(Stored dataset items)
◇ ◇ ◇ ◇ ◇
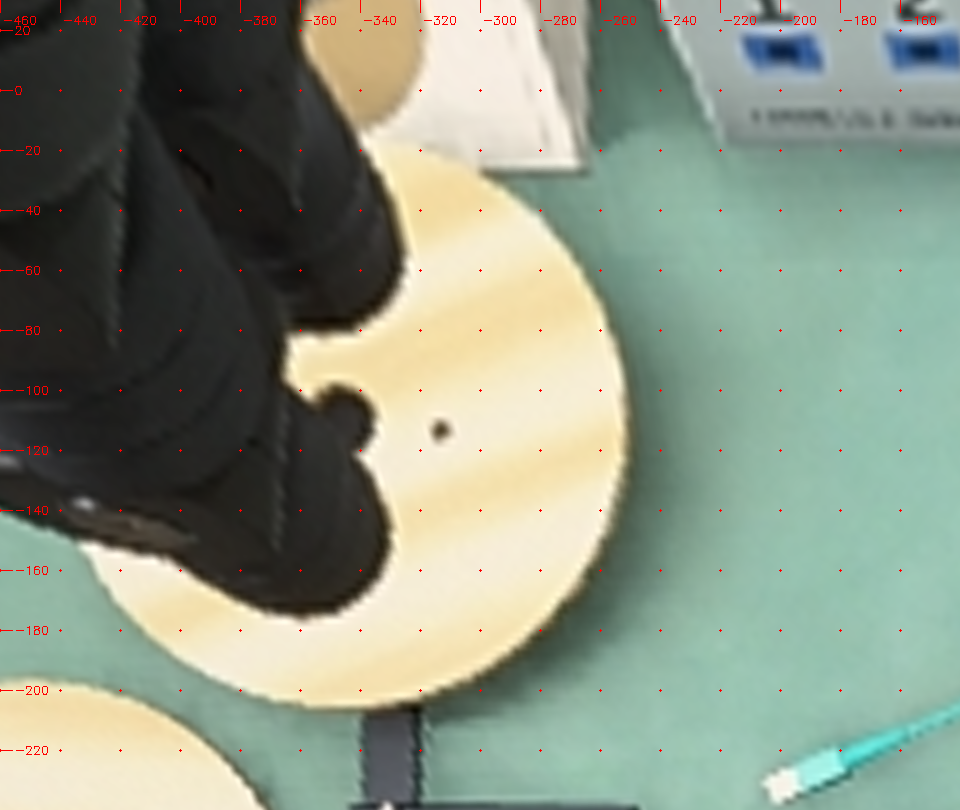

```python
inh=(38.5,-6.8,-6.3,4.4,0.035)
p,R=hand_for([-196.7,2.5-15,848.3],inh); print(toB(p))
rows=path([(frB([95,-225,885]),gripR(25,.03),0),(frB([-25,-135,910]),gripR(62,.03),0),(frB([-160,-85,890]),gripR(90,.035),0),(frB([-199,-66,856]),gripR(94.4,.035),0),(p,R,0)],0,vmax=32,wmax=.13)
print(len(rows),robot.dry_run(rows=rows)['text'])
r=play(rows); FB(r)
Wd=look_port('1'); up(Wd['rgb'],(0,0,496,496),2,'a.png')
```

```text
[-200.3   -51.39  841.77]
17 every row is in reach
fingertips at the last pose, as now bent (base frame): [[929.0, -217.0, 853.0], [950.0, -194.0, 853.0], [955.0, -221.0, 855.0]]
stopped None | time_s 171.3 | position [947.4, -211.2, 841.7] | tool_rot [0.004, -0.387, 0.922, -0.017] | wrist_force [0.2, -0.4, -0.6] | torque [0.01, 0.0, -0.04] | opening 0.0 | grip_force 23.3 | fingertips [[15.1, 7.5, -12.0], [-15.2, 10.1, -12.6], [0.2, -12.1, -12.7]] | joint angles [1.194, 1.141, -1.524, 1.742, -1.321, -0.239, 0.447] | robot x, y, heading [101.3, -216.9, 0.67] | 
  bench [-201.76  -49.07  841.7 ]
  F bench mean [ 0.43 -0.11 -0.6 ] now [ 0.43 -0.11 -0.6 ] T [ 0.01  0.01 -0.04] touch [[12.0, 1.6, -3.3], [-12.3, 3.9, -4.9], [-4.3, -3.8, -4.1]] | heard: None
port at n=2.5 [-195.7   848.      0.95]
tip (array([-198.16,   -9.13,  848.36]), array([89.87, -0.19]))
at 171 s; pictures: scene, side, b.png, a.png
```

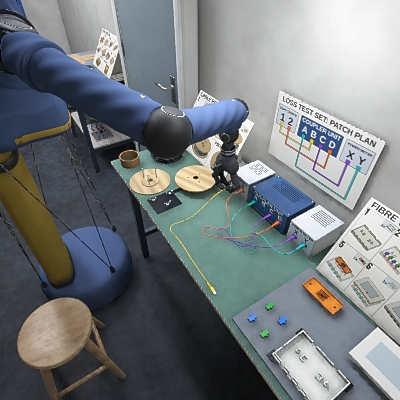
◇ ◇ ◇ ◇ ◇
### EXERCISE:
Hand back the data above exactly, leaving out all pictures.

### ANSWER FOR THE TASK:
```python
inh=(38.5,-6.8,-6.3,4.4,0.035)
p,R=hand_for([-196.7,2.5-15,848.3],inh); print(toB(p))
rows=path([(frB([95,-225,885]),gripR(25,.03),0),(frB([-25,-135,910]),gripR(62,.03),0),(frB([-160,-85,890]),gripR(90,.035),0),(frB([-199,-66,856]),gripR(94.4,.035),0),(p,R,0)],0,vmax=32,wmax=.13)
print(len(rows),robot.dry_run(rows=rows)['text'])
r=play(rows); FB(r)
Wd=look_port('1'); up(Wd['rgb'],(0,0,496,496),2,'a.png')
```

```text
[-200.3   -51.39  841.77]
17 every row is in reach
fingertips at the last pose, as now bent (base frame): [[929.0, -217.0, 853.0], [950.0, -194.0, 853.0], [955.0, -221.0, 855.0]]
stopped None | time_s 171.3 | position [947.4, -211.2, 841.7] | tool_rot [0.004, -0.387, 0.922, -0.017] | wrist_force [0.2, -0.4, -0.6] | torque [0.01, 0.0, -0.04] | opening 0.0 | grip_force 23.3 | fingertips [[15.1, 7.5, -12.0], [-15.2, 10.1, -12.6], [0.2, -12.1, -12.7]] | joint angles [1.194, 1.141, -1.524, 1.742, -1.321, -0.239, 0.447] | robot x, y, heading [101.3, -216.9, 0.67] | 
  bench [-201.76  -49.07  841.7 ]
  F bench mean [ 0.43 -0.11 -0.6 ] now [ 0.43 -0.11 -0.6 ] T [ 0.01  0.01 -0.04] touch [[12.0, 1.6, -3.3], [-12.3, 3.9, -4.9], [-4.3, -3.8, -4.1]] | heard: None
port at n=2.5 [-195.7   848.      0.95]
tip (array([-198.16,   -9.13,  848.36]), array([89.87, -0.19]))
at 171 s; pictures: scene, side, b.png, a.png
```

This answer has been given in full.